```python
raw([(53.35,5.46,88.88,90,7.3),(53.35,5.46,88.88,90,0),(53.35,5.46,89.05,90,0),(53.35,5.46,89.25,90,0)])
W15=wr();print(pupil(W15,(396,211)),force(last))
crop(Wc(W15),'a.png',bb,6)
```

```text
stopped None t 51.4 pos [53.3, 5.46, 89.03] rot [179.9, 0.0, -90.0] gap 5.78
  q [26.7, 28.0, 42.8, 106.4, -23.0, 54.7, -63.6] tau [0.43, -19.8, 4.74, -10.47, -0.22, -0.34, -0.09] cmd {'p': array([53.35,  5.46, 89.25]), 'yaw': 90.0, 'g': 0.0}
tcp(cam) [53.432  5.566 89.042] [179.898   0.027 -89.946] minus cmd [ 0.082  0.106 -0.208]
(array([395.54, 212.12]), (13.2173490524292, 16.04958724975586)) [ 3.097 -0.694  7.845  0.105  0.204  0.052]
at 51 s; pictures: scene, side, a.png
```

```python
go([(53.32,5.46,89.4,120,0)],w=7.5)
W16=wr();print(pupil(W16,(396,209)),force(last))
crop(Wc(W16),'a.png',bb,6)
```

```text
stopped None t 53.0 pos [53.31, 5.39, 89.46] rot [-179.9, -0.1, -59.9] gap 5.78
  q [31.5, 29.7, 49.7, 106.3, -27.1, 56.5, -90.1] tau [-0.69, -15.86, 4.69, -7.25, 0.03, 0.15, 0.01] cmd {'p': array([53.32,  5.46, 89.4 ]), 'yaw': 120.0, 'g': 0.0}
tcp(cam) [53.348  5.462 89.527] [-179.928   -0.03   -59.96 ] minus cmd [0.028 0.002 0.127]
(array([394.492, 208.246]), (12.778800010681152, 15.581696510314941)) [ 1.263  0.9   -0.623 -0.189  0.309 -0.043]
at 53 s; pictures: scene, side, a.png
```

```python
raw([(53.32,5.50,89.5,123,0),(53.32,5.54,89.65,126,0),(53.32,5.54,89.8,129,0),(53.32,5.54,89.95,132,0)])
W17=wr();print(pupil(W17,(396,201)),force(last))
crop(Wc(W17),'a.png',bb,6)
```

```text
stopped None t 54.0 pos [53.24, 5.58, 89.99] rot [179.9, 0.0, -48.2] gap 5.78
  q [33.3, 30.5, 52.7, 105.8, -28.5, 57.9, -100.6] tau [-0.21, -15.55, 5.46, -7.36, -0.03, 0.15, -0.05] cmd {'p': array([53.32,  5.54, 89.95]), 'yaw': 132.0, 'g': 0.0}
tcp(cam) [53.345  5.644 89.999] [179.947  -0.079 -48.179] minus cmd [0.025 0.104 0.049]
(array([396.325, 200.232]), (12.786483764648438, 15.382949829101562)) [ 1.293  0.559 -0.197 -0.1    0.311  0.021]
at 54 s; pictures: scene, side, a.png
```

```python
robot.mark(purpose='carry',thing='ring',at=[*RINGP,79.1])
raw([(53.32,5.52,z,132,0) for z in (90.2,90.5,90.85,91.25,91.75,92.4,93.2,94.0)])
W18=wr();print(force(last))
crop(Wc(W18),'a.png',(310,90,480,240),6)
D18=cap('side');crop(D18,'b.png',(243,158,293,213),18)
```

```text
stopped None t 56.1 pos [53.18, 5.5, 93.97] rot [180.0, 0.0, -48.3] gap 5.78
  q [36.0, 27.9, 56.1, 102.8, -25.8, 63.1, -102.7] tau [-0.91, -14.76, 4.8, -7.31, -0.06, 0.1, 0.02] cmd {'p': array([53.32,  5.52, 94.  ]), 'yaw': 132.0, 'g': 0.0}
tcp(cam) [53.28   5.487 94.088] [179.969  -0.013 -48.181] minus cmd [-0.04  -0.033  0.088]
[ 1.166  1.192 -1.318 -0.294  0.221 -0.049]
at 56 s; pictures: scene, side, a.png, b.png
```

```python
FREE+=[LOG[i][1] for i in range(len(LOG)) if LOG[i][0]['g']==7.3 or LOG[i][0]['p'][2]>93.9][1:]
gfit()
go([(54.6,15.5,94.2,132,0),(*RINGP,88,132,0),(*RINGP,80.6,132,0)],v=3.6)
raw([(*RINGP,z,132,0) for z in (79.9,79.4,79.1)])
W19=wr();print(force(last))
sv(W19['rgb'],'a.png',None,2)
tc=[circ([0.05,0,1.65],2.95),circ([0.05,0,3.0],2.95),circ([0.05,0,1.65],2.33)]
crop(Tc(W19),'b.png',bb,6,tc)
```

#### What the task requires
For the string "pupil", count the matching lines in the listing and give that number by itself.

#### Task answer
3